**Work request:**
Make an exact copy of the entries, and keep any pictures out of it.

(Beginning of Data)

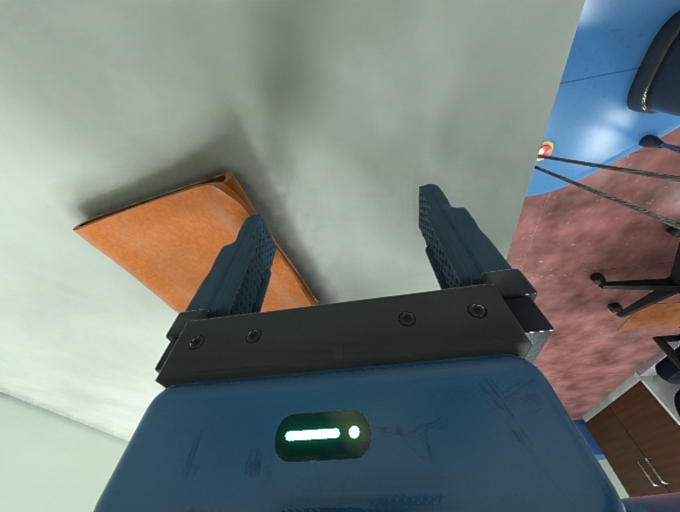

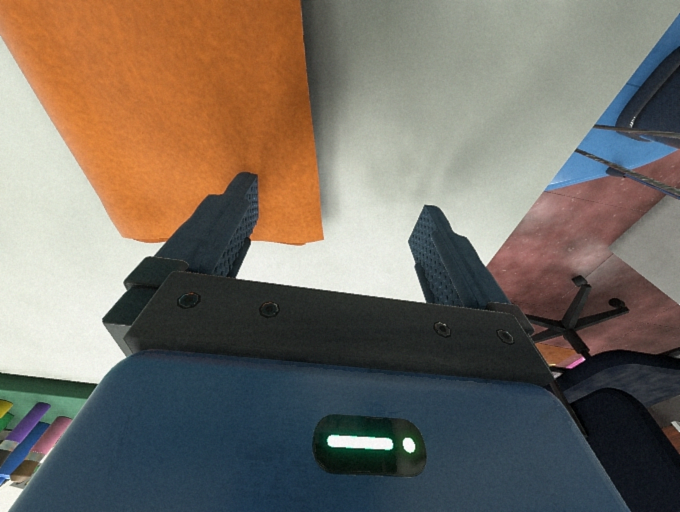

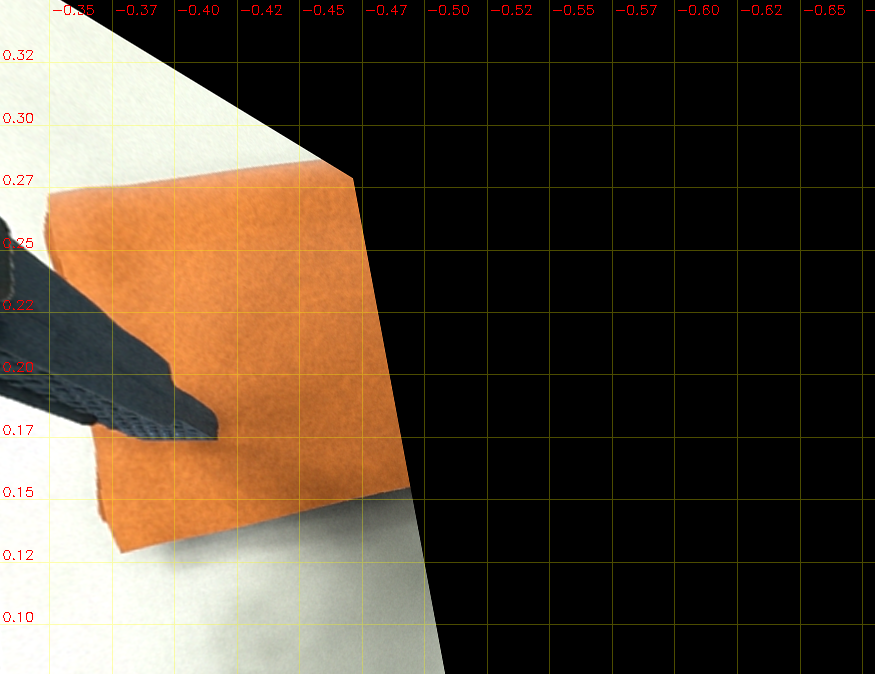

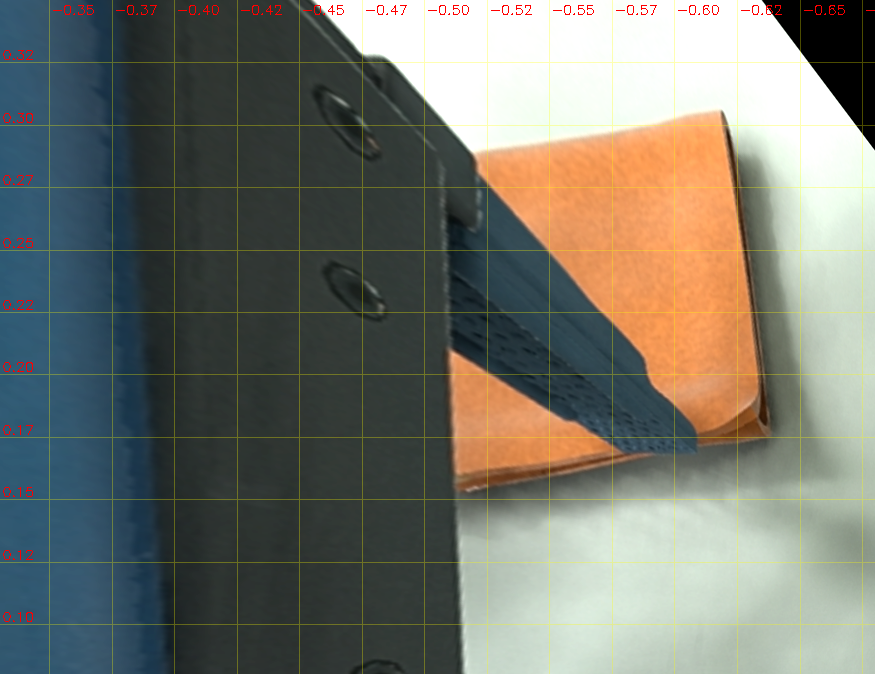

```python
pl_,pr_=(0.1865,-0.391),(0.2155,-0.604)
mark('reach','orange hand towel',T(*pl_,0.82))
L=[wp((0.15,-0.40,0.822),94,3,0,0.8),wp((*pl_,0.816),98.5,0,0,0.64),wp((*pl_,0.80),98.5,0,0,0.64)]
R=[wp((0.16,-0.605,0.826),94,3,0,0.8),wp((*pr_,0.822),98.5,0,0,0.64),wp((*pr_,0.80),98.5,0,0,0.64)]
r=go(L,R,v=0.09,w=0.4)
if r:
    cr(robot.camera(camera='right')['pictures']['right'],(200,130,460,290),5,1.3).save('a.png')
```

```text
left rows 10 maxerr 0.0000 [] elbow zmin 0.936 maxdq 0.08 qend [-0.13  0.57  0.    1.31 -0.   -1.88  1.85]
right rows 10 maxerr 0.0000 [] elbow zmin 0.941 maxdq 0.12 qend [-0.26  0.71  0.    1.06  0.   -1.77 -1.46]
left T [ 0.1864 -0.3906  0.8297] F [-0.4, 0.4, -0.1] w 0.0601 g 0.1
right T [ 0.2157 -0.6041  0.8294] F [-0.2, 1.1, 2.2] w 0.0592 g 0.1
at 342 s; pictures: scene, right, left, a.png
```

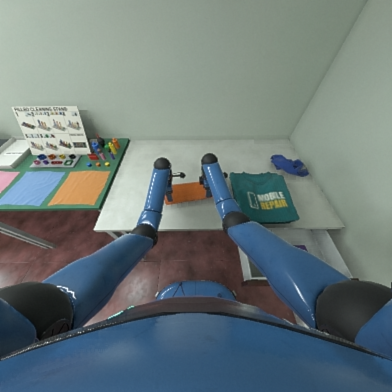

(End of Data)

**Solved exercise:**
```python
pl_,pr_=(0.1865,-0.391),(0.2155,-0.604)
mark('reach','orange hand towel',T(*pl_,0.82))
L=[wp((0.15,-0.40,0.822),94,3,0,0.8),wp((*pl_,0.816),98.5,0,0,0.64),wp((*pl_,0.80),98.5,0,0,0.64)]
R=[wp((0.16,-0.605,0.826),94,3,0,0.8),wp((*pr_,0.822),98.5,0,0,0.64),wp((*pr_,0.80),98.5,0,0,0.64)]
r=go(L,R,v=0.09,w=0.4)
if r:
    cr(robot.camera(camera='right')['pictures']['right'],(200,130,460,290),5,1.3).save('a.png')
```

```text
left rows 10 maxerr 0.0000 [] elbow zmin 0.936 maxdq 0.08 qend [-0.13  0.57  0.    1.31 -0.   -1.88  1.85]
right rows 10 maxerr 0.0000 [] elbow zmin 0.941 maxdq 0.12 qend [-0.26  0.71  0.    1.06  0.   -1.77 -1.46]
left T [ 0.1864 -0.3906  0.8297] F [-0.4, 0.4, -0.1] w 0.0601 g 0.1
right T [ 0.2157 -0.6041  0.8294] F [-0.2, 1.1, 2.2] w 0.0592 g 0.1
at 342 s; pictures: scene, right, left, a.png
```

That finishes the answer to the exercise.